Indiana Lawyer on Facebook

facebook
ADVERTISEMENT
Subscribe to Indiana Lawyer
  1. I was wondering about the 6 million put aside for common attorney fees?does that mean that if you are a plaintiff your attorney fees will be partially covered?

  2. My situation was hopeless me and my husband was on the verge of divorce. I was in a awful state and felt that I was not able to cope with life any longer. I found out about this great spell caster drlawrencespelltemple@hotmail.com and tried him. Well, he did return and now we are doing well again, more than ever before. Thank you so much Drlawrencespelltemple@hotmail.comi will forever be grateful to you Drlawrencespelltemple@hotmail.com

  3. I expressed my thought in the title, long as it was. I am shocked that there is ever immunity from accountability for ANY Government agency. That appears to violate every principle in the US Constitution, which exists to limit Government power and to ensure Government accountability. I don't know how many cases of legitimate child abuse exist, but in the few cases in which I knew the people involved, in every example an anonymous caller used DCS as their personal weapon to strike at innocent people over trivial disagreements that had no connection with any facts. Given that the system is vulnerable to abuse, and given the extreme harm any action by DCS causes to families, I would assume any degree of failure to comply with the smallest infraction of personal rights would result in mandatory review. Even one day of parent-child separation in the absence of reasonable cause for a felony arrest should result in severe penalties to those involved in the action. It appears to me, that like all bureaucracies, DCS is prone to interpret every case as legitimate. This is not an accusation against DCS. It is a statement about the nature of bureaucracies, and the need for ADDED scrutiny of all bureaucratic actions. Frankly, I question the constitutionality of bureaucracies in general, because their power is delegated, and therefore unaccountable. No Government action can be unaccountable if we want to avoid its eventual degeneration into irrelevance and lawlessness, and the law of the jungle. Our Constitution is the source of all Government power, and it is the contract that legitimizes all Government power. To the extent that its various protections against intrusion are set aside, so is the power afforded by that contract. Eventually overstepping the limits of power eliminates that power, as a law of nature. Even total tyranny eventually crumbles to nothing.

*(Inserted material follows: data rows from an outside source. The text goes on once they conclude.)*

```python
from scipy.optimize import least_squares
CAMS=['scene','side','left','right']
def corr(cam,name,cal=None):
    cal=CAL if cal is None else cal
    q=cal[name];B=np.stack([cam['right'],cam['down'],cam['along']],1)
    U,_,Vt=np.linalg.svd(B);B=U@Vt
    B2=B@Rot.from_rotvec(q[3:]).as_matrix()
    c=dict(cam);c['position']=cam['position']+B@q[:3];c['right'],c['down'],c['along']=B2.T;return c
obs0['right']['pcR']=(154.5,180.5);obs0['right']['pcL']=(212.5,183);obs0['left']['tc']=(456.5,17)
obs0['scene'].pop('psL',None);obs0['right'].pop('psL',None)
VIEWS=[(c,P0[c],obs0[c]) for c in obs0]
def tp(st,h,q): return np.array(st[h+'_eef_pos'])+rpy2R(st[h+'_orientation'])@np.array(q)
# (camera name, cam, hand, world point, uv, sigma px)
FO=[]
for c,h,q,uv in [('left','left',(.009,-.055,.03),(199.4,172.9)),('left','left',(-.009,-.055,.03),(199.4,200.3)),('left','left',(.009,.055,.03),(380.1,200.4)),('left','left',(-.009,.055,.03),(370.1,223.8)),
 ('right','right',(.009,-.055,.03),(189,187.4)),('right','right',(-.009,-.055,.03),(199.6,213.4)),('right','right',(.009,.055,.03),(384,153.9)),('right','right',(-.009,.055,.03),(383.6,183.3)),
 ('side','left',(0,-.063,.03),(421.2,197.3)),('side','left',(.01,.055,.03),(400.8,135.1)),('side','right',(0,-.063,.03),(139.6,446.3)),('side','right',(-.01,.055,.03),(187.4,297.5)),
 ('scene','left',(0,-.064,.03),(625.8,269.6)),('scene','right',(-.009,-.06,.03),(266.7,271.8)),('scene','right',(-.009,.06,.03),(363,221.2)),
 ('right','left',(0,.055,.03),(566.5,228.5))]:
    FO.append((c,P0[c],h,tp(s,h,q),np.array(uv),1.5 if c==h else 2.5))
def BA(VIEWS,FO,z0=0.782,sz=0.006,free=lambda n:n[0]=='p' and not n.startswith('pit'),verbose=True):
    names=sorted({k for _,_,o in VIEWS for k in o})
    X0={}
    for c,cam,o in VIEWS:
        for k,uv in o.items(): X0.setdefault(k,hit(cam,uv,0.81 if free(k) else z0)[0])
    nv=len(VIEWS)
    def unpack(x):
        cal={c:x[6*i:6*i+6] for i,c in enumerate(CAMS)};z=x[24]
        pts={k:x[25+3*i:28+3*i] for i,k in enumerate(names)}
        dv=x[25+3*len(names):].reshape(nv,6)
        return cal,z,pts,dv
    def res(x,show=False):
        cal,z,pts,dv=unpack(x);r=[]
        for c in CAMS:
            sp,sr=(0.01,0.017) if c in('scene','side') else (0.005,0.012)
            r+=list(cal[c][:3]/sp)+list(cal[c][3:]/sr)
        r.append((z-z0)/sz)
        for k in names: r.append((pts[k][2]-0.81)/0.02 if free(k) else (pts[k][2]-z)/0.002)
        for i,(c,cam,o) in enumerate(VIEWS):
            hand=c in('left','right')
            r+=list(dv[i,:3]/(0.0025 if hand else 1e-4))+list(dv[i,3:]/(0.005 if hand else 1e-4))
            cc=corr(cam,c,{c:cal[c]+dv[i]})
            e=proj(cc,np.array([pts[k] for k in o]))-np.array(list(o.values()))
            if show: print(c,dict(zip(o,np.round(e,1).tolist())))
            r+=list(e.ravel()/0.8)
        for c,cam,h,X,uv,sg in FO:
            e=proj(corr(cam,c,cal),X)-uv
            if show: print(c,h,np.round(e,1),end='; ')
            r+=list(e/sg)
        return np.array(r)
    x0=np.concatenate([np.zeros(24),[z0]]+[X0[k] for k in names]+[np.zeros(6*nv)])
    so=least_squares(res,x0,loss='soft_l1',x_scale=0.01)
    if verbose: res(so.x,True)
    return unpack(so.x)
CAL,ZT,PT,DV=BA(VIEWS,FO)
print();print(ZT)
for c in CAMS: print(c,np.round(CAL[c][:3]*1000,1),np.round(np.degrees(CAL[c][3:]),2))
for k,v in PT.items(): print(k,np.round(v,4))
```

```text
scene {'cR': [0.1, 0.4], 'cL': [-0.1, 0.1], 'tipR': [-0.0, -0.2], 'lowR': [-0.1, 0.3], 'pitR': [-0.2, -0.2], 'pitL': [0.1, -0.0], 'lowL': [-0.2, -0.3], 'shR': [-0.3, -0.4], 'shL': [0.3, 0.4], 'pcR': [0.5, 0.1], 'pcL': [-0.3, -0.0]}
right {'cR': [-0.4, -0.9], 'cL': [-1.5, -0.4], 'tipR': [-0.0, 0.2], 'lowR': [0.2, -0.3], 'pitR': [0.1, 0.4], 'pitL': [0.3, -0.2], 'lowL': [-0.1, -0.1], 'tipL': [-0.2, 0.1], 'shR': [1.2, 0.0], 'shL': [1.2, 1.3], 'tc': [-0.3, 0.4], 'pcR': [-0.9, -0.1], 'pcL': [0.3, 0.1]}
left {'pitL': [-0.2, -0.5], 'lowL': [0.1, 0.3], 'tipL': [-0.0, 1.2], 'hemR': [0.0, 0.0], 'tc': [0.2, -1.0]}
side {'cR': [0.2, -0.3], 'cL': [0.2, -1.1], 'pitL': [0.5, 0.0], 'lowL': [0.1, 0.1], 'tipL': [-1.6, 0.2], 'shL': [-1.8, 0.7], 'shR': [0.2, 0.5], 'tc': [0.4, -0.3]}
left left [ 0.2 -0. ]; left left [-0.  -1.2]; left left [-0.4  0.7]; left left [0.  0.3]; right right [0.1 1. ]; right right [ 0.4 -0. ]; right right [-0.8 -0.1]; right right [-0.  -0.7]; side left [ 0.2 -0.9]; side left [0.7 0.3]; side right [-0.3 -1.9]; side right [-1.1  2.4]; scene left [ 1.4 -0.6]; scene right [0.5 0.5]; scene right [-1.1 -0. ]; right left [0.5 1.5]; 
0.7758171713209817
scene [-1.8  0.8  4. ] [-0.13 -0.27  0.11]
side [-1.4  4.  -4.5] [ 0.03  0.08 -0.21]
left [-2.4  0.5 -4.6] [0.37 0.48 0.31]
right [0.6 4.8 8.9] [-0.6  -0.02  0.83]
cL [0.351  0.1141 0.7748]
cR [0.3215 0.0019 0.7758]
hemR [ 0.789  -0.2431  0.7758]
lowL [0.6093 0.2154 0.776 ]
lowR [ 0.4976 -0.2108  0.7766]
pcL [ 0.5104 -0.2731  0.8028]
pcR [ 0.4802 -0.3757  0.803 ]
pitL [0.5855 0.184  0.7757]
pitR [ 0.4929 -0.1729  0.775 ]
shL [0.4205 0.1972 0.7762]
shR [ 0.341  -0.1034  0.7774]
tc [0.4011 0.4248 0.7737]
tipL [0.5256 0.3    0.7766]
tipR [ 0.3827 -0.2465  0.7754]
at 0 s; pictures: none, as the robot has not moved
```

  4. Being dedicated to a genre keeps it alive until the masses catch up to the "trend." Kent and Bill are keepin' it LIVE!! Thank you gentlemen..you know your JAZZ.

  5. Hemp has very little THC which is needed to kill cancer cells! Growing cannabis plants for THC inside a hemp field will not work...where is the fear? From not really knowing about Cannabis and Hemp or just not listening to the people teaching you through testimonies and packets of info over the last few years! Wake up Hoosier law makers!